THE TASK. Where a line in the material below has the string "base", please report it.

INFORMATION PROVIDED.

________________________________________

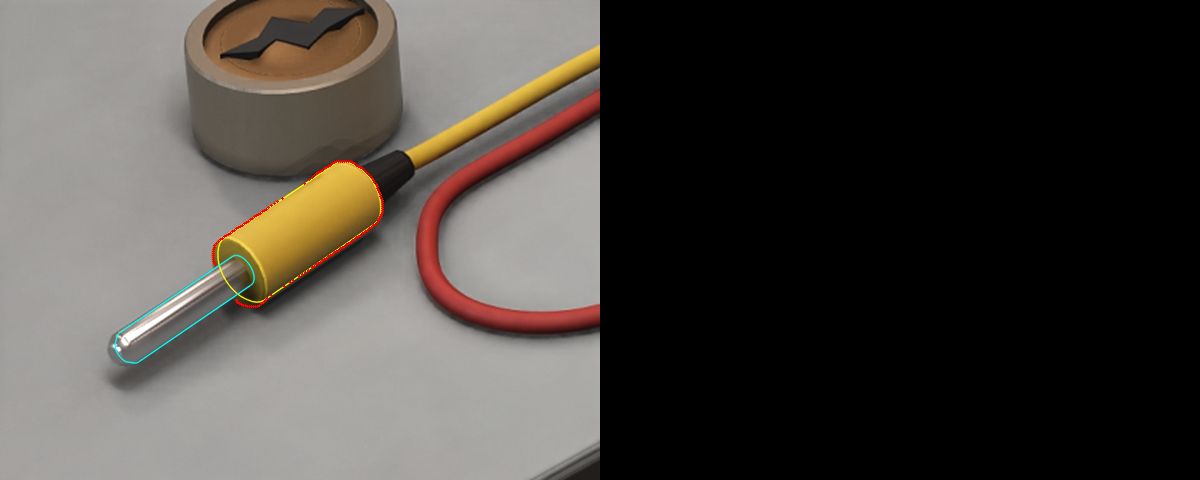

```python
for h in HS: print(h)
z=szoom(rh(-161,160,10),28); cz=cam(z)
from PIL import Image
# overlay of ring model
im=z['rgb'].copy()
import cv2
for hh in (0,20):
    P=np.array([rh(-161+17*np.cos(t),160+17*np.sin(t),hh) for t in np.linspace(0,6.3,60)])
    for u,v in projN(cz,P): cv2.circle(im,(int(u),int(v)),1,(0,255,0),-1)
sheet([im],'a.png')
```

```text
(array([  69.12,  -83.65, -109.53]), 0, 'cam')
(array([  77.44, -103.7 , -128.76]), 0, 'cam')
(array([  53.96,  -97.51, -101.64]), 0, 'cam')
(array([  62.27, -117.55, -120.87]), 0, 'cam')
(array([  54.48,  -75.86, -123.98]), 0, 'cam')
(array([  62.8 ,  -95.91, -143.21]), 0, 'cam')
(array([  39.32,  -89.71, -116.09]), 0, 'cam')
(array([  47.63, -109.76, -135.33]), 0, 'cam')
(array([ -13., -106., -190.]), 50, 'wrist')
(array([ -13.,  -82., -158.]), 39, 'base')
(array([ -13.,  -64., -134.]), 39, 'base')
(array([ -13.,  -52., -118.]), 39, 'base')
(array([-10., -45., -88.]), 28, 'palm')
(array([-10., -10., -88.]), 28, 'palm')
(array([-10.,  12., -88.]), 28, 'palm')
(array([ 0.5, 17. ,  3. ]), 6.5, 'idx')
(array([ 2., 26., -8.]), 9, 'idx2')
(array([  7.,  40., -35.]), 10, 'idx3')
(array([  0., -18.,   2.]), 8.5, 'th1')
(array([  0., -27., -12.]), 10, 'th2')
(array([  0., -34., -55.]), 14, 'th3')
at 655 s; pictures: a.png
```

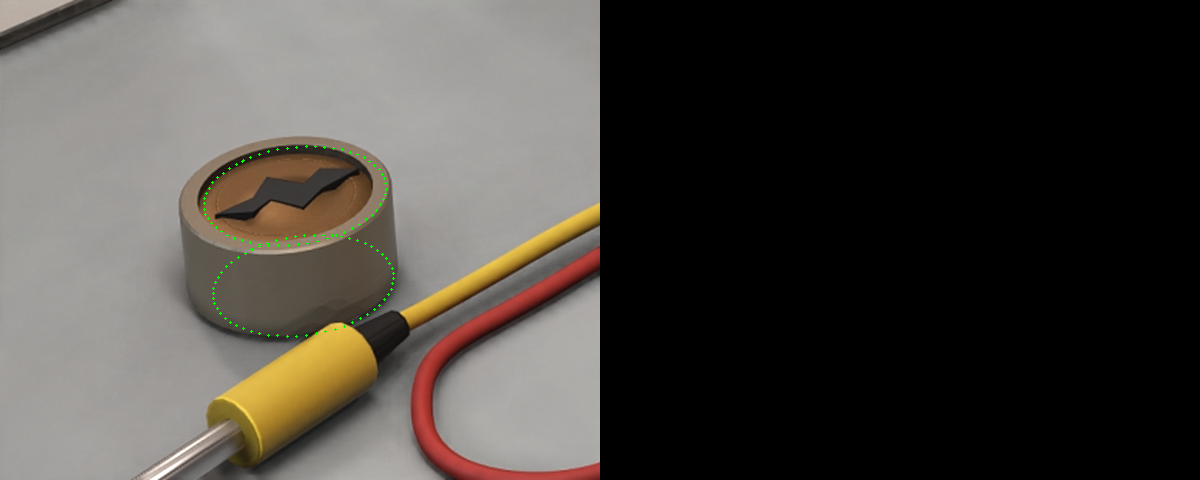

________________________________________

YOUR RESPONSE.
(array([ -13.,  -82., -158.]), 39, 'base')
(array([ -13.,  -64., -134.]), 39, 'base')
(array([ -13.,  -52., -118.]), 39, 'base')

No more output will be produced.